There are lots of those sort of accommodations around; usually as company provided accommodations. Behold The Wall in Fermont. They tend to be OK to horrible depending on the company and how hard it is to get workers.
posted by Mitheral at 6:35 PM on February 8, 2016


I work at a college in the PNW, and a couple of summers ago I took an "Architectural Design Studio" class taught by an Auburn grad who'd been a Rural Studio student in 2001-02. It sounded like it had been a really important experience for him. (Altho he had been in construction before going back to school, so it wasn't like he'd gone into architecture all starry-eyed.) All of our projects over the summer were about thinking about coming up with designs that worked with their environments, which as someone who's lived in this place for over a decade, I really appreciated.

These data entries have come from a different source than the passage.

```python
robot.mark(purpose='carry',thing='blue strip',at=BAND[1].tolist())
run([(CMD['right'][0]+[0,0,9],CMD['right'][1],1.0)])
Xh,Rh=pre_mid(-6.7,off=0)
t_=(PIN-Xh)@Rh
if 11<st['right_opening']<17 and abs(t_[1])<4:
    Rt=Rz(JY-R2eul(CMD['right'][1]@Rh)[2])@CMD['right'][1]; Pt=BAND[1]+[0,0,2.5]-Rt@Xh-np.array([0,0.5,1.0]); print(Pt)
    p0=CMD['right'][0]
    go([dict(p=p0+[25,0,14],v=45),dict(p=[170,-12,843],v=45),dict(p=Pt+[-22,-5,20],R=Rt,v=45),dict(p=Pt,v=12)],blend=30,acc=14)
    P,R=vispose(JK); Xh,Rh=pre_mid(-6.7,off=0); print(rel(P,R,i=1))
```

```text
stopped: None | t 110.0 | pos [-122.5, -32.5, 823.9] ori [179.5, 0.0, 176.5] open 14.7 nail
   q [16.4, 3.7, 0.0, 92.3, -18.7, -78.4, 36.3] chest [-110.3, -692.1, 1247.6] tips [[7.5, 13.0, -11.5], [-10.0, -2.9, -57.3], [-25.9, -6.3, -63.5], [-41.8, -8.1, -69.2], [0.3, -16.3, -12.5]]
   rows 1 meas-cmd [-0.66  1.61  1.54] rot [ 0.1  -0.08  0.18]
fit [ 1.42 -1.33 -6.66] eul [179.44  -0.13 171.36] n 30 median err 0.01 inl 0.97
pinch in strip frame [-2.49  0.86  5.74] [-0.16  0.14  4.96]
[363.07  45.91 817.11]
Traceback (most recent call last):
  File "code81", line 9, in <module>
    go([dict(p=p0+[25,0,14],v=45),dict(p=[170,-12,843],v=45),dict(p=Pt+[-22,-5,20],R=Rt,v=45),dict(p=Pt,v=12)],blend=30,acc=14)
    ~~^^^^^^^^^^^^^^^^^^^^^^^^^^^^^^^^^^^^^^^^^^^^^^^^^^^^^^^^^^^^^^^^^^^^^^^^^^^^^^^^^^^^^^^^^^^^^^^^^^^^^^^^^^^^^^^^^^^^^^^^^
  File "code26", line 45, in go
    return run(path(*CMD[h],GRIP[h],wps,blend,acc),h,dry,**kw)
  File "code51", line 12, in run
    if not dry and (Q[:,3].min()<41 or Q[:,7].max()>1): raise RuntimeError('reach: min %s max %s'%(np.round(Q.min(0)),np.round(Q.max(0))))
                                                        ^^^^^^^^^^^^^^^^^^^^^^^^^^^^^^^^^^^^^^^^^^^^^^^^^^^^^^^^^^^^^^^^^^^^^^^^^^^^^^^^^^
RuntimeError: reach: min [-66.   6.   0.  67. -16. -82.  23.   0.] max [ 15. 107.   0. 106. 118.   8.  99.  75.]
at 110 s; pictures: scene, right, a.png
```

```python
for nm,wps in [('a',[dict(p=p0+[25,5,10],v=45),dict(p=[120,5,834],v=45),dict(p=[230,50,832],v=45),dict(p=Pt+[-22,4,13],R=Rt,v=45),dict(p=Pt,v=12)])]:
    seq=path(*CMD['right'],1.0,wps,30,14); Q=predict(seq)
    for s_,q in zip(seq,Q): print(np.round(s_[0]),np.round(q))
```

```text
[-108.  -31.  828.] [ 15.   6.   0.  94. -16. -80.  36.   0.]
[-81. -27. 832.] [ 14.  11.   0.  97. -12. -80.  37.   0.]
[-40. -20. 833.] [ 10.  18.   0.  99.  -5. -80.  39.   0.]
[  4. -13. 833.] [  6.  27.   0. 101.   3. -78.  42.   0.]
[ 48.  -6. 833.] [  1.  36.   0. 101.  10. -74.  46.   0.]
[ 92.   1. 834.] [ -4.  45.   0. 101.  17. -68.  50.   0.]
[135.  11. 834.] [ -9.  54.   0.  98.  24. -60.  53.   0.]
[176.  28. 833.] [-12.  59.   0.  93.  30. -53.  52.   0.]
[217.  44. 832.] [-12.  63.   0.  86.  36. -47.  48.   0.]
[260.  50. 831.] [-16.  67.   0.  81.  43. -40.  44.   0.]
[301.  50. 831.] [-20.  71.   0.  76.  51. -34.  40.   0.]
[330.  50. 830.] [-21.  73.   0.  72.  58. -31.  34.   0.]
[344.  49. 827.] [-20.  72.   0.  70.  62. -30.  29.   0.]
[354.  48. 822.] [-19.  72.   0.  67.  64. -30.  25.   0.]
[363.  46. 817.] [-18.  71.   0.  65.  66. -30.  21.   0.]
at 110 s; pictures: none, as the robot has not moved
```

He gamely put up with a lot of pushback from me about whether a given assignment was even feasible in this city, and appreciated that I already knew quite a bit about local codes and politics! Probably helped that we're the same age. And at the same time, I finally got comfortable with drawing and learned a ton about thinking through design concepts.
posted by epersonae at 2:43 PM on February 10, 2016 [5 favorites]


Fascinating, epersonae! What were the PNW-specific fundamentals? (I'll guess drip skirts, proud window trim, and flashing, and summer-only shade.)

In the post and Alaskan examples there's a practical reason for inexpensive houses in hot regions to be single-story on piers and in cold regions to turn into arcologies.